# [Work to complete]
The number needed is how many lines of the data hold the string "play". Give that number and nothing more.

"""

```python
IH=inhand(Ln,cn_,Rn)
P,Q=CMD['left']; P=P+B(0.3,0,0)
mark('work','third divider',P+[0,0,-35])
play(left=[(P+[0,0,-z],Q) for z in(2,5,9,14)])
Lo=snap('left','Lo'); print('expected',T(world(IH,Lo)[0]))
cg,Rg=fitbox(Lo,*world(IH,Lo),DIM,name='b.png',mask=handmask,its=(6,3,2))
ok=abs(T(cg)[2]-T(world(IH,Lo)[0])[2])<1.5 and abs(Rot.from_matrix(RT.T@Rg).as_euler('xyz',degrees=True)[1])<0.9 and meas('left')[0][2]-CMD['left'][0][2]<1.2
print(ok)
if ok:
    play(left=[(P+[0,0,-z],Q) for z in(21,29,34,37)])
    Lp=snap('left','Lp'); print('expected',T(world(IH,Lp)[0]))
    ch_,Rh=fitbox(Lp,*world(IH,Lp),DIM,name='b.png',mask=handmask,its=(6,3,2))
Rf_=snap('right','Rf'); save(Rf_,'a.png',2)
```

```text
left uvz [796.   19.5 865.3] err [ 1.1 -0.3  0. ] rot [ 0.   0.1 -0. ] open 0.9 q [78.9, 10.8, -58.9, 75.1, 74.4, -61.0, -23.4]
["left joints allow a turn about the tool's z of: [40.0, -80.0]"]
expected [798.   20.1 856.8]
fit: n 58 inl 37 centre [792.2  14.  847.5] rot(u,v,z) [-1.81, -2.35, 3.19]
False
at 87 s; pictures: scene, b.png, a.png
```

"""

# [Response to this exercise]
2